Depuis la Seconde Guerre mondiale, l’Europe a considéré comme acquis les dividendes de la paix et se réveille lentement, suite à l’agression russe contre l’Ukraine, le 24 février 2022. Ce réveil est indispensable, comme il peut contribuer à une dynamique économique globale.
“Il ne faut pas se voiler la face, complète Thomas Dermine, le financement de la Nasa, depuis l’origine de ses programmes, repose essentiellement sur du funding militaire. Si l’on veut que l’Europe et l’ESA soient à armes égales avec d’autres puissances, que ce soient les Américains, les Chinois, les Indiens ou les Saoudiens, il faut mettre des ressources dans le domaine militaire. Et ce qui est intéressant, c’est que l’Europe de l’espace peut aller plus vite que l’Europe de la défense. Parce qu’en matière de défense, les grands Etats membres comme la France ou l’Allemagne ont encore l’illusion qu’ils peuvent avoir une capacité nationale. Tandis que sur l’espace, il faut des ressources d’une telle taille qu’ils n’y arriveront pas en restant isolés.”

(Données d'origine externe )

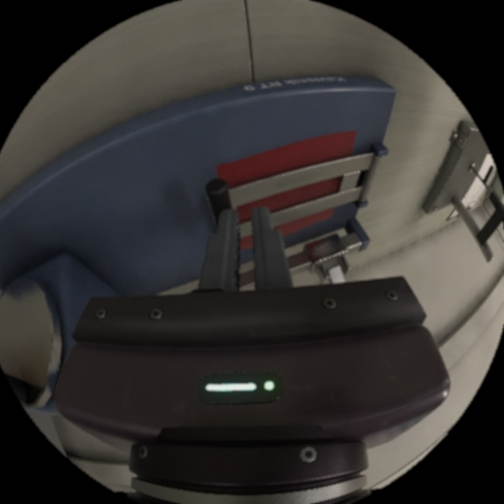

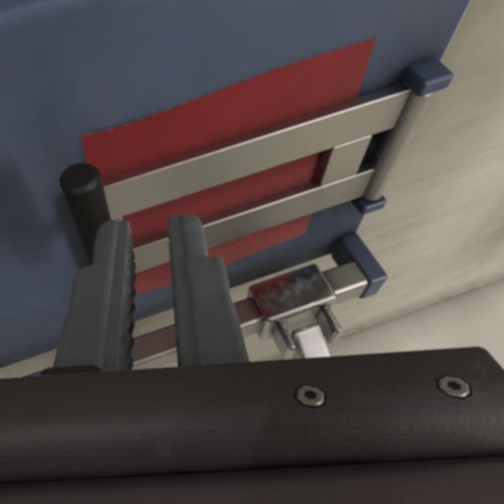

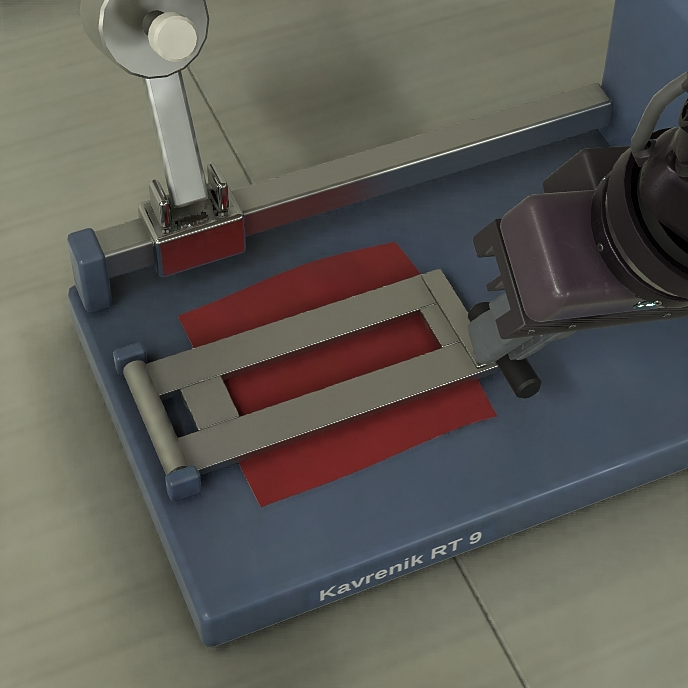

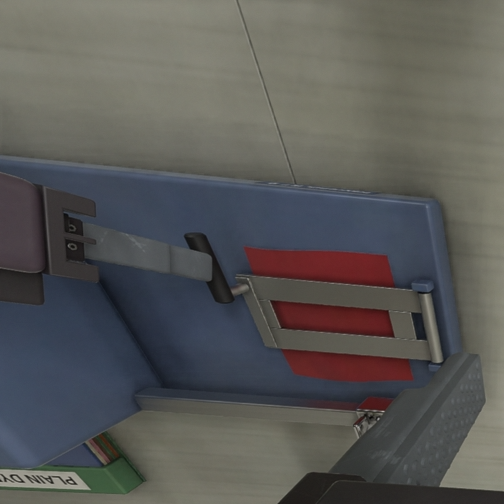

“Notre stratégie, c’est l’aéronautique, l’espace et la défense, il y a des synergies évidentes, confirme Yves Delatte. Les grands sauts technologiques sont souvent venus de l’espace et de la défense, et ont eu des retombées économiques importantes. L’Europe a été trop naïve. Au fond de moi-même, je suis pacifiste et si j’avais une baguette magique, je désarmerais la Terre entière. Mais nous vivons dans un monde avec des nations belliqueuses à nos portes. Si l’on n’est pas capable de se défendre, où s’arrêteront-ils? Une industrie européenne de la défense est indispensable.” Les étoiles sont aussi des armes.